Ci risiamo. A poco meno di un anno di distanza torna ad aleggiare sull’Italia lo spettro di una nuova crisi di governo. Scenario invariato, attori diversi: se nella torrida estate del 2019 fu Salvini a staccare la spina all’esecutivo gialloverde tentando di passare all’incasso – piano rivelatosi poi fallimentare – in questo mite febbraio è l’altro Matteo a rendersi protagonista di una diatriba che vede contrapposti Italia Viva e Movimento 5 Stelle, con un Partito Democratico sullo sfondo a cui i panni dell’intermediario calzano leggermente stretti.
“Se io devo lavorare per realizzare il programma di governo, è una tale responsabilità che lo realizzerei mettendo da parte qualsiasi personalismo. Eventuali simpatie o antipatie non conterebbero, perché sono naturalmente portato a guardare il bene comune e l’interesse collettivo superiore” ha dichiarato il presidente del Consiglio Giuseppe Conte in seguito alle schermaglie avvenute in settimana tra Renzi e il M5S, scaturite dai mancati accordi sulla prescrizione.
Dal canto suo il leader di IV non arretra di un passo rispetto a quanto detto nei giorni scorsi e tenterà in ogni modo di far prevalere la sua linea; il rovescio della medaglia, tuttavia, ci consegna un partito che con le percentuali elettorali non ha avuto finora un gran feeling: difficile che il neonato movimento del senatore di Scandicci raggiunga la doppia cifra in vista di eventuali elezioni anticipate. Che sia stato un bluff architettato per intimidire un M5S già privo della fiducia di una larga fetta di italiani?
Nel frattempo Di Maio and Co., dopo aver ingaggiato un breve botta e risposta con gli “alleati” (si fa per dire), colpevoli di attuare con insistenza un’illogica micro-opposizione all’interno della maggioranza, fanno orecchie da mercante: l’ex capo politico del M5S ha riunito i suoi in occasione della manifestazione #MaiPiùVitalizi; un ritorno al passato, un escamotage in salsa antipolitica risalente ai vecchi tempi in cui ogni singolo “vaffa” corrispondeva ad un voto guadagnato. Tuttavia la domanda sorge spontanea: ma i pentastellati sono ancora al governo? In oltre 70 anni di storia repubblicana non era mai successo che il partito di maggioranza relativa in Parlamento, nonché parte integrante dell’esecutivo, scendesse in piazza in segno di protesta contro la famigerata “casta”. Un paradossale controsenso che sa tanto di prove generali di fortificazione in vista di una tornata elettorale che se non sembra essere imminente poco ci manca.

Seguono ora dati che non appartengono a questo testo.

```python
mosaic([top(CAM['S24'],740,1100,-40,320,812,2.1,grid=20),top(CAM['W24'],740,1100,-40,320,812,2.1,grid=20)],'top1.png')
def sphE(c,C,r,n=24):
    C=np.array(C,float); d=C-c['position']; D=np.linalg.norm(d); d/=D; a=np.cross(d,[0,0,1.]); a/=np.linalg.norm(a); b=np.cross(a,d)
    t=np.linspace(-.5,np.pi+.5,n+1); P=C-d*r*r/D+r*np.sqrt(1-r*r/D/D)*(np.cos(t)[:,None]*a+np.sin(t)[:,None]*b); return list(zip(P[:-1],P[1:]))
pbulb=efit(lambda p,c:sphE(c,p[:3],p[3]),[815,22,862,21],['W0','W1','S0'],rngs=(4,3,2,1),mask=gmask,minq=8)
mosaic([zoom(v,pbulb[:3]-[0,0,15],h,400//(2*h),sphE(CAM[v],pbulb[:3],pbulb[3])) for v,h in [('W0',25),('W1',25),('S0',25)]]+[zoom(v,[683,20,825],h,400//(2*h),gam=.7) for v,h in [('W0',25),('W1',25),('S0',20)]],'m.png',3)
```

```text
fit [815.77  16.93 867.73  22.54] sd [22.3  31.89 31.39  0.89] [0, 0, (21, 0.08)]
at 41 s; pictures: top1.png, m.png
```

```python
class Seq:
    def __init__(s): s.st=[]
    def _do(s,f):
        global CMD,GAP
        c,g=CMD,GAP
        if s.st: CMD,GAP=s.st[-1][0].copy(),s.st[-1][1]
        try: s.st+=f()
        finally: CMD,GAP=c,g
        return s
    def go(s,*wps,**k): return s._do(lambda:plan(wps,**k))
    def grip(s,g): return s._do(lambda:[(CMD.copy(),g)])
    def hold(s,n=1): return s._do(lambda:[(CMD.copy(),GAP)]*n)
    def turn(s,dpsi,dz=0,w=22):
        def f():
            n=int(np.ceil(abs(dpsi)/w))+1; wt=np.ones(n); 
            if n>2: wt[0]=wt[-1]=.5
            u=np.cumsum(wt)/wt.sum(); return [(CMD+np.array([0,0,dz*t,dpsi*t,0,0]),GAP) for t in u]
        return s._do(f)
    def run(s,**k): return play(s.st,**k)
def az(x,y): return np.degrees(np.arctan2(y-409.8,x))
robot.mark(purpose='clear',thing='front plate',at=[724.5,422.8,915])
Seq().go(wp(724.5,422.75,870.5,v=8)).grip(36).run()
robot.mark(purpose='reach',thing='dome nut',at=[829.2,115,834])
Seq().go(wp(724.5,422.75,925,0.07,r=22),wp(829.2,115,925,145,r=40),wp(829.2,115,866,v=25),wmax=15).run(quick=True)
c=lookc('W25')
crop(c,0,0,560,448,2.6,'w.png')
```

E mentre tra Montecitorio e Palazzo Madama i ddl sfiorano il minimo storico, il PD mostra un’apparente, molto apparente, calma serafica: il rischio di ritrovarsi a competere con un futuro governo a trazione leghista, spinto dalla crescita costante di Fratelli d’Italia, è quanto mai concreto. Chi non resta a guardare è il Quirinale che, in attesa dei classici risvolti del caso, è in contatto costante con Palazzo Chigi: qualora la crisi di governo dovesse repentinamente divenire realtà si tornerebbe alle urne non prima del prossimo autunno. Basta una notte, una sola a far cambiare il corso della storia: se Renzi ne è consapevole, l’insonnia di Conte funge da principale testimonianza.